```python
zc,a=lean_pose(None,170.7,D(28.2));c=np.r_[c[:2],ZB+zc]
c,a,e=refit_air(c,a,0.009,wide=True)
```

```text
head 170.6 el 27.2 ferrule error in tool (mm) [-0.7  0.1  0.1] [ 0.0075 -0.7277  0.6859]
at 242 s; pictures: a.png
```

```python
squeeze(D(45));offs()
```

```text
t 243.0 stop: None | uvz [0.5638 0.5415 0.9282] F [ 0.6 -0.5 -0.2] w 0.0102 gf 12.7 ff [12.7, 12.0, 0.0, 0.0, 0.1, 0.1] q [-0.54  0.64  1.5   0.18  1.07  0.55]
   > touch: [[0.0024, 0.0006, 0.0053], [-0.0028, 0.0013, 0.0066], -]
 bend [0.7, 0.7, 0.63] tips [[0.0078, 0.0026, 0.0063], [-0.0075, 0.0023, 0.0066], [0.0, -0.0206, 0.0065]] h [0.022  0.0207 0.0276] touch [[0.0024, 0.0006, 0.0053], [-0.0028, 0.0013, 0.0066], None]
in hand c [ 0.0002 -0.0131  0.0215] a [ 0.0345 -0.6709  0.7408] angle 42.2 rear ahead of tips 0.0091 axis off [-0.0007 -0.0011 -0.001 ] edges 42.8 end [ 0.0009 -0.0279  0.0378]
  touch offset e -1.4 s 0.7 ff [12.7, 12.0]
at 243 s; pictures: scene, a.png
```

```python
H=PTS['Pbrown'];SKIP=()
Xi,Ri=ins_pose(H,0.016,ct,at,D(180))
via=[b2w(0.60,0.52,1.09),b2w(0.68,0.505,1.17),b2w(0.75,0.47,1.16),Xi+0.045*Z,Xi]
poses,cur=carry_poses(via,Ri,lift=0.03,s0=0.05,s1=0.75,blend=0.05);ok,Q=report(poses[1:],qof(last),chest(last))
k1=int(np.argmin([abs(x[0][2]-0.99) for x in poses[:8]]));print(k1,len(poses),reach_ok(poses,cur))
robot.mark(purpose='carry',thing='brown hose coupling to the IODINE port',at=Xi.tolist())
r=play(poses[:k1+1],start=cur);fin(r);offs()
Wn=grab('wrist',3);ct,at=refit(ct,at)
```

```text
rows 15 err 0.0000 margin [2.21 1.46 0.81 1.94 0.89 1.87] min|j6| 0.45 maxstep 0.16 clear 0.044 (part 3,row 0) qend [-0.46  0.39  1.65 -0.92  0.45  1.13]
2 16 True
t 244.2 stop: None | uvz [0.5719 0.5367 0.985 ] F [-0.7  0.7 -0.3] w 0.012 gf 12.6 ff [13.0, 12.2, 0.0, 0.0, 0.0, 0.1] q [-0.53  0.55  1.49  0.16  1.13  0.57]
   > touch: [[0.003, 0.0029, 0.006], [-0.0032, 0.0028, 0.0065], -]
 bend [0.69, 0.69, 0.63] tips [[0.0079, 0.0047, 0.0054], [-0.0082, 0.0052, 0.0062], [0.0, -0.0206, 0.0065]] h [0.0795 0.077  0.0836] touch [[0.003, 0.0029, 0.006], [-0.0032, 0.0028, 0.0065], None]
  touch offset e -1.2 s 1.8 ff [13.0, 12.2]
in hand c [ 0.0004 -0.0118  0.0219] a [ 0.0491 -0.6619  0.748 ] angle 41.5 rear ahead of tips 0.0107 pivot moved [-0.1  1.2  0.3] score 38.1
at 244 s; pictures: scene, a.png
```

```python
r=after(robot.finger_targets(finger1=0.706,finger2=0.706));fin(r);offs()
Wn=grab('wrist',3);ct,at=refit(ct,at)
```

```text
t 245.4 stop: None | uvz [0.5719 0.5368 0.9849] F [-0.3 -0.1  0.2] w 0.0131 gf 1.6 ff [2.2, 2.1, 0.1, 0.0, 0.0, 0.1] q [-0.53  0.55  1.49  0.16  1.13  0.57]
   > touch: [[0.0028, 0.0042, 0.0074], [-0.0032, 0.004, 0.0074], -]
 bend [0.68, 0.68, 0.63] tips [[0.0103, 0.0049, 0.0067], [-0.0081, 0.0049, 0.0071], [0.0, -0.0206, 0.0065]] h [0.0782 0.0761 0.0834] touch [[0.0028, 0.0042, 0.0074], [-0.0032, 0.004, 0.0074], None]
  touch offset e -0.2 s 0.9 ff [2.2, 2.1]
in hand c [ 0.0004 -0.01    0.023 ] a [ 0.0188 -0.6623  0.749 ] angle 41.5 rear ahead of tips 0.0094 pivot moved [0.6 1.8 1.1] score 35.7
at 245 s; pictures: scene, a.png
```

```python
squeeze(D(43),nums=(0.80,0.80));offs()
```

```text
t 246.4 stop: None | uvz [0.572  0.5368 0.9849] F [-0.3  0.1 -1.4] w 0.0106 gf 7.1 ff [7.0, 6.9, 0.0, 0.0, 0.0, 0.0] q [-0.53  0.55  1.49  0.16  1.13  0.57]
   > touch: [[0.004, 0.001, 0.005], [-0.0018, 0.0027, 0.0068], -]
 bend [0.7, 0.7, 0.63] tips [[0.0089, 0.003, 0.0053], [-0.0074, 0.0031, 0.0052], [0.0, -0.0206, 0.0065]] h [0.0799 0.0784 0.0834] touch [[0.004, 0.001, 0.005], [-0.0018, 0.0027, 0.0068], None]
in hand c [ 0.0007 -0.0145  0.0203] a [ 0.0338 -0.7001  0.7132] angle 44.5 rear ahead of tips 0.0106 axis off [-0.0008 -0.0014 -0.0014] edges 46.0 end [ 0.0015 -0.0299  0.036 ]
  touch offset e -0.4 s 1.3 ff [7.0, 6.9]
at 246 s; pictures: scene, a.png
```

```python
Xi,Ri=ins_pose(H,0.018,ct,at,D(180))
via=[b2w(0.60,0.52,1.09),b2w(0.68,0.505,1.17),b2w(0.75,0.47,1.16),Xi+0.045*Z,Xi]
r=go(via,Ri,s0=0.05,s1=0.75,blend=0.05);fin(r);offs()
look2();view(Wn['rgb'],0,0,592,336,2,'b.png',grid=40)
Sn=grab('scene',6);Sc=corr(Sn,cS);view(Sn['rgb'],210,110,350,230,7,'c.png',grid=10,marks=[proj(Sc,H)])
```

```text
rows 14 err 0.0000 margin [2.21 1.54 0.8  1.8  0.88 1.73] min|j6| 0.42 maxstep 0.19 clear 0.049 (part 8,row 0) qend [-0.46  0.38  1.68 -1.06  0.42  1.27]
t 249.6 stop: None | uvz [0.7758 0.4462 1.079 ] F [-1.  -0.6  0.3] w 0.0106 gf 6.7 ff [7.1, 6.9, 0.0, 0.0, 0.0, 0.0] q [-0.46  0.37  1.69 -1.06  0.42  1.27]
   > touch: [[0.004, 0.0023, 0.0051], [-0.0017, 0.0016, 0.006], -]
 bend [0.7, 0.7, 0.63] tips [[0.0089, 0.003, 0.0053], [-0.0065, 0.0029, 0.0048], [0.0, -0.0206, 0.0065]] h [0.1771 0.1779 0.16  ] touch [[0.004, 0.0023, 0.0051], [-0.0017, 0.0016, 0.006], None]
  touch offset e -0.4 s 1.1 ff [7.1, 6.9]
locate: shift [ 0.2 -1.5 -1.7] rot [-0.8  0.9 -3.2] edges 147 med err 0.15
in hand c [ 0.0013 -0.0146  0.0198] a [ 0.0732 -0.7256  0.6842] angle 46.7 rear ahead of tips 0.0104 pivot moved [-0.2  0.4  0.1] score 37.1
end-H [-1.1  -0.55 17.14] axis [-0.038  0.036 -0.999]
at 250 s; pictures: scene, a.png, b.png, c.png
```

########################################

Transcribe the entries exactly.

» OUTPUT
```python
zc,a=lean_pose(None,170.7,D(28.2));c=np.r_[c[:2],ZB+zc]
c,a,e=refit_air(c,a,0.009,wide=True)
```

```text
head 170.6 el 27.2 ferrule error in tool (mm) [-0.7  0.1  0.1] [ 0.0075 -0.7277  0.6859]
at 242 s; pictures: a.png
```

```python
squeeze(D(45));offs()
```

```text
t 243.0 stop: None | uvz [0.5638 0.5415 0.9282] F [ 0.6 -0.5 -0.2] w 0.0102 gf 12.7 ff [12.7, 12.0, 0.0, 0.0, 0.1, 0.1] q [-0.54  0.64  1.5   0.18  1.07  0.55]
   > touch: [[0.0024, 0.0006, 0.0053], [-0.0028, 0.0013, 0.0066], -]
 bend [0.7, 0.7, 0.63] tips [[0.0078, 0.0026, 0.0063], [-0.0075, 0.0023, 0.0066], [0.0, -0.0206, 0.0065]] h [0.022  0.0207 0.0276] touch [[0.0024, 0.0006, 0.0053], [-0.0028, 0.0013, 0.0066], None]
in hand c [ 0.0002 -0.0131  0.0215] a [ 0.0345 -0.6709  0.7408] angle 42.2 rear ahead of tips 0.0091 axis off [-0.0007 -0.0011 -0.001 ] edges 42.8 end [ 0.0009 -0.0279  0.0378]
  touch offset e -1.4 s 0.7 ff [12.7, 12.0]
at 243 s; pictures: scene, a.png
```

```python
H=PTS['Pbrown'];SKIP=()
Xi,Ri=ins_pose(H,0.016,ct,at,D(180))
via=[b2w(0.60,0.52,1.09),b2w(0.68,0.505,1.17),b2w(0.75,0.47,1.16),Xi+0.045*Z,Xi]
poses,cur=carry_poses(via,Ri,lift=0.03,s0=0.05,s1=0.75,blend=0.05);ok,Q=report(poses[1:],qof(last),chest(last))
k1=int(np.argmin([abs(x[0][2]-0.99) for x in poses[:8]]));print(k1,len(poses),reach_ok(poses,cur))
robot.mark(purpose='carry',thing='brown hose coupling to the IODINE port',at=Xi.tolist())
r=play(poses[:k1+1],start=cur);fin(r);offs()
Wn=grab('wrist',3);ct,at=refit(ct,at)
```

```text
rows 15 err 0.0000 margin [2.21 1.46 0.81 1.94 0.89 1.87] min|j6| 0.45 maxstep 0.16 clear 0.044 (part 3,row 0) qend [-0.46  0.39  1.65 -0.92  0.45  1.13]
2 16 True
t 244.2 stop: None | uvz [0.5719 0.5367 0.985 ] F [-0.7  0.7 -0.3] w 0.012 gf 12.6 ff [13.0, 12.2, 0.0, 0.0, 0.0, 0.1] q [-0.53  0.55  1.49  0.16  1.13  0.57]
   > touch: [[0.003, 0.0029, 0.006], [-0.0032, 0.0028, 0.0065], -]
 bend [0.69, 0.69, 0.63] tips [[0.0079, 0.0047, 0.0054], [-0.0082, 0.0052, 0.0062], [0.0, -0.0206, 0.0065]] h [0.0795 0.077  0.0836] touch [[0.003, 0.0029, 0.006], [-0.0032, 0.0028, 0.0065], None]
  touch offset e -1.2 s 1.8 ff [13.0, 12.2]
in hand c [ 0.0004 -0.0118  0.0219] a [ 0.0491 -0.6619  0.748 ] angle 41.5 rear ahead of tips 0.0107 pivot moved [-0.1  1.2  0.3] score 38.1
at 244 s; pictures: scene, a.png
```

```python
r=after(robot.finger_targets(finger1=0.706,finger2=0.706));fin(r);offs()
Wn=grab('wrist',3);ct,at=refit(ct,at)
```

```text
t 245.4 stop: None | uvz [0.5719 0.5368 0.9849] F [-0.3 -0.1  0.2] w 0.0131 gf 1.6 ff [2.2, 2.1, 0.1, 0.0, 0.0, 0.1] q [-0.53  0.55  1.49  0.16  1.13  0.57]
   > touch: [[0.0028, 0.0042, 0.0074], [-0.0032, 0.004, 0.0074], -]
 bend [0.68, 0.68, 0.63] tips [[0.0103, 0.0049, 0.0067], [-0.0081, 0.0049, 0.0071], [0.0, -0.0206, 0.0065]] h [0.0782 0.0761 0.0834] touch [[0.0028, 0.0042, 0.0074], [-0.0032, 0.004, 0.0074], None]
  touch offset e -0.2 s 0.9 ff [2.2, 2.1]
in hand c [ 0.0004 -0.01    0.023 ] a [ 0.0188 -0.6623  0.749 ] angle 41.5 rear ahead of tips 0.0094 pivot moved [0.6 1.8 1.1] score 35.7
at 245 s; pictures: scene, a.png
```

```python
squeeze(D(43),nums=(0.80,0.80));offs()
```

```text
t 246.4 stop: None | uvz [0.572  0.5368 0.9849] F [-0.3  0.1 -1.4] w 0.0106 gf 7.1 ff [7.0, 6.9, 0.0, 0.0, 0.0, 0.0] q [-0.53  0.55  1.49  0.16  1.13  0.57]
   > touch: [[0.004, 0.001, 0.005], [-0.0018, 0.0027, 0.0068], -]
 bend [0.7, 0.7, 0.63] tips [[0.0089, 0.003, 0.0053], [-0.0074, 0.0031, 0.0052], [0.0, -0.0206, 0.0065]] h [0.0799 0.0784 0.0834] touch [[0.004, 0.001, 0.005], [-0.0018, 0.0027, 0.0068], None]
in hand c [ 0.0007 -0.0145  0.0203] a [ 0.0338 -0.7001  0.7132] angle 44.5 rear ahead of tips 0.0106 axis off [-0.0008 -0.0014 -0.0014] edges 46.0 end [ 0.0015 -0.0299  0.036 ]
  touch offset e -0.4 s 1.3 ff [7.0, 6.9]
at 246 s; pictures: scene, a.png
```

```python
Xi,Ri=ins_pose(H,0.018,ct,at,D(180))
via=[b2w(0.60,0.52,1.09),b2w(0.68,0.505,1.17),b2w(0.75,0.47,1.16),Xi+0.045*Z,Xi]
r=go(via,Ri,s0=0.05,s1=0.75,blend=0.05);fin(r);offs()
look2();view(Wn['rgb'],0,0,592,336,2,'b.png',grid=40)
Sn=grab('scene',6);Sc=corr(Sn,cS);view(Sn['rgb'],210,110,350,230,7,'c.png',grid=10,marks=[proj(Sc,H)])
```

```text
rows 14 err 0.0000 margin [2.21 1.54 0.8  1.8  0.88 1.73] min|j6| 0.42 maxstep 0.19 clear 0.049 (part 8,row 0) qend [-0.46  0.38  1.68 -1.06  0.42  1.27]
t 249.6 stop: None | uvz [0.7758 0.4462 1.079 ] F [-1.  -0.6  0.3] w 0.0106 gf 6.7 ff [7.1, 6.9, 0.0, 0.0, 0.0, 0.0] q [-0.46  0.37  1.69 -1.06  0.42  1.27]
   > touch: [[0.004, 0.0023, 0.0051], [-0.0017, 0.0016, 0.006], -]
 bend [0.7, 0.7, 0.63] tips [[0.0089, 0.003, 0.0053], [-0.0065, 0.0029, 0.0048], [0.0, -0.0206, 0.0065]] h [0.1771 0.1779 0.16  ] touch [[0.004, 0.0023, 0.0051], [-0.0017, 0.0016, 0.006], None]
  touch offset e -0.4 s 1.1 ff [7.1, 6.9]
locate: shift [ 0.2 -1.5 -1.7] rot [-0.8  0.9 -3.2] edges 147 med err 0.15
in hand c [ 0.0013 -0.0146  0.0198] a [ 0.0732 -0.7256  0.6842] angle 46.7 rear ahead of tips 0.0104 pivot moved [-0.2  0.4  0.1] score 37.1
end-H [-1.1  -0.55 17.14] axis [-0.038  0.036 -0.999]
at 250 s; pictures: scene, a.png, b.png, c.png
```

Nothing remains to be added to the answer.